Конец истории и последний человек - страница 45
Яркость мысли Кожева, как и ее необычность, видна из следующей выдержки:
«Наблюдая, что происходит вокруг меня, и обдумывая, что произошло в мире после битвы под Иеной, я понял, что Гегель был прав, когда видел в этой битве конец Истории, правильно его назвав. В этой битве и посредством ее авангард человечества фактически установил предел и цель, то есть конец исторической эволюции Человека. То, что происходило дальше, было не чем иным, как географическим распространением универсальной революционной силы, актуализованной во Франции Робеспьером – Наполеоном. С подлинно исторической точки зрения две мировые войны с их шлейфом больших и малых революций имели только один эффект: подтягивание отсталых цивилизаций периферийных провинций на уровень наиболее продвинутой (реально или виртуально) европейской исторической позиции.
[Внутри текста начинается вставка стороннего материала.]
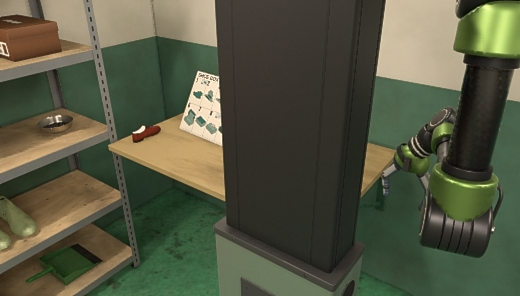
Если советизация России и коммунизация Китая хоть чем-то больше значат, чем демократизация имперской Германии (такая, которая была осуществлена гитлеризмом), или восхождение Того к независимости, или даже самоопределение папуасов, то лишь тем, что китайско-советская актуализация робеспьерианского бонапартизма обязывает постнаполеоновскую Европу ускорить устранение существенных и в той или иной степени анахронических последствий ее дореволюционного прошлого»[115].
Полным воплощением принципов Французской революции были для Кожева страны послевоенной Западной Европы, то есть те капиталистические демократии, которые добились высокой степени материального изобилия и политической стабильности[116], поскольку это были общества без сохранившихся фундаментальных «противоречий». Самоудовлетворенные и самоподдерживающиеся, они не имели дальнейших великих политических целей, за которые следовало бы бороться, и могли заниматься чисто экономической деятельностью. Кожев в конце жизни оставил преподавание ради административной работы в аппарате Европейского Сообщества. Конец истории, как он считал, означал не только конец масштабной политической борьбы и конфликтов, но и конец философии; а Европейское Сообщество казалось подходящим институтом для воплощения конца истории.
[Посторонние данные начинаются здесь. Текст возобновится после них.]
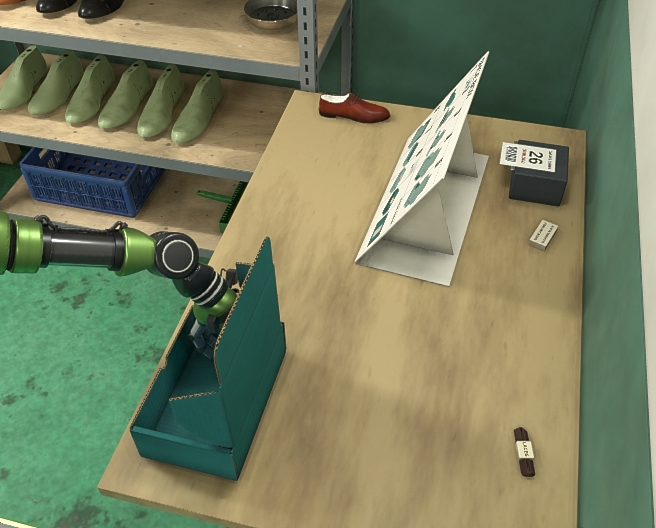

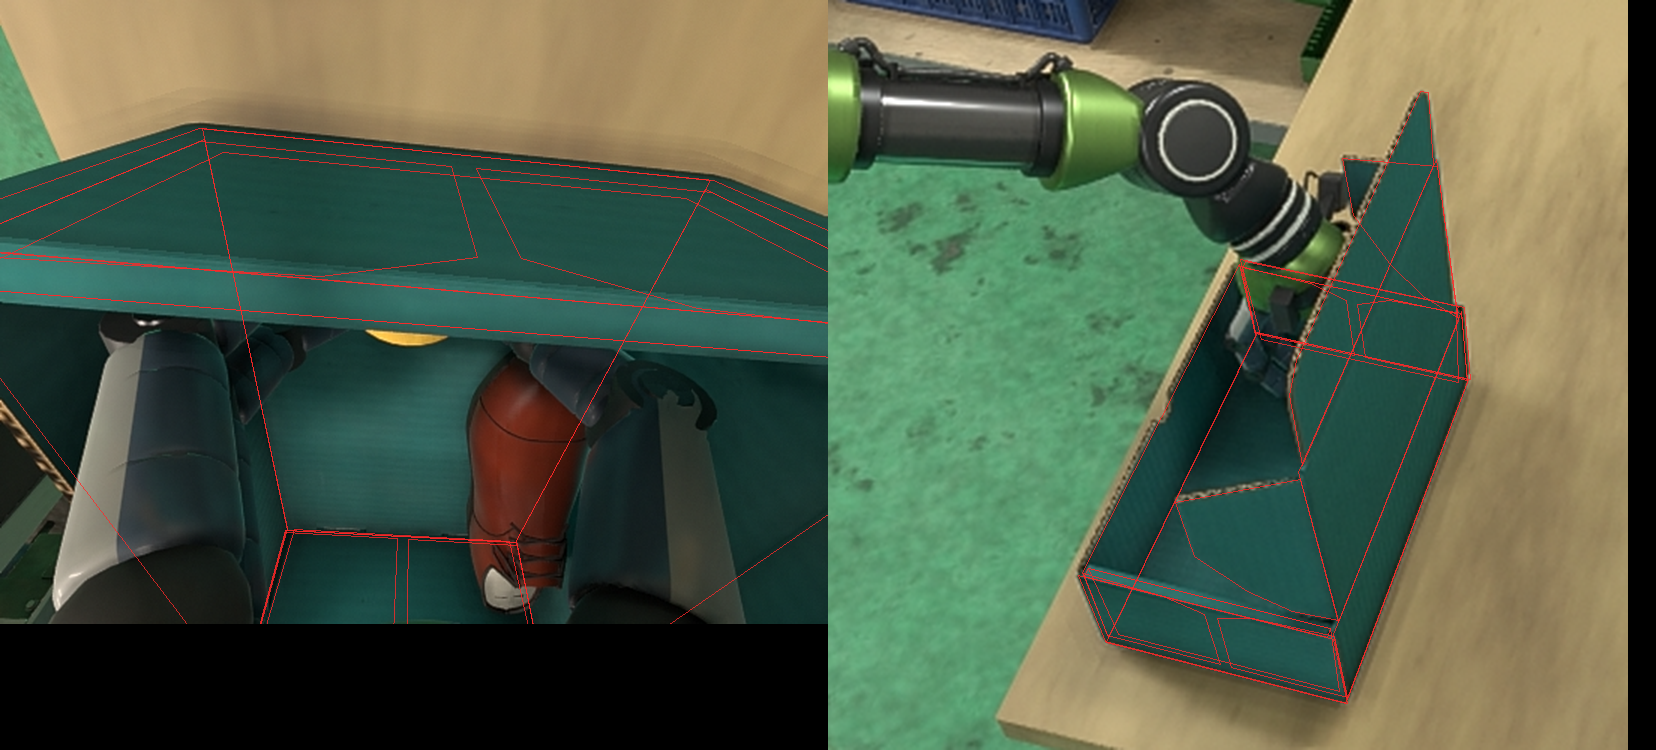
За Универсальными Историями, созданными монументальными трудами Гегеля и Маркса, последовали другие, не столь внушительные. Вторая половина девятнадцатого века видела достаточно много относительно оптимистичных теорий о прогрессивной социальной эволюции, в частности позитивиста Огюста Конта и социал-дарвиниста Герберта Спенсера. Последний считал, что социальная эволюция есть часть процесса биологической эволюции и подчиняется тем же законам выживания наиболее приспособленных.
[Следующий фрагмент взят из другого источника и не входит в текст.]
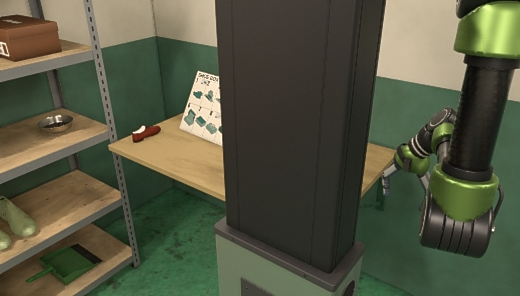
Двадцатый век также был свидетелем нескольких попыток создать Универсальные Истории – хотя и гораздо более мрачной окраски, – в том числе «Закат Европы» Освальда Шпенглера и «постижение истории» Арнольда Тойнби, который черпал вдохновение из книги Шпенглера[117]. И Шпенглер, и Тойнби делят историю на истории различных народов – «культур» у первого и «обществ» у второго, каждое из которых объявляется подчиненным некоторым единообразным законам роста и загнивания. Таким образом, они нарушили традицию, начатую христианскими историками и дошедшую до кульминации у Гегеля и Маркса, – считать историю человечества единообразной и направленной. В определенном смысле Шпенглер и Тойнби вернулись к циклической истории отдельных народов, свойственной греческой и римской историографии. Хотя обе работы в свое время широко читались, в них обеих есть похожий органический дефект: проведение сомнительной аналогии между культурой или обществом и биологическим организмом. Шпенглер остается популярным из-за своего пессимизма, и, по-видимому, он оказал влияние на государственных деятелей вроде Генри Киссинджера, но ни один из этих авторов не достиг глубины своих немецких предшественников.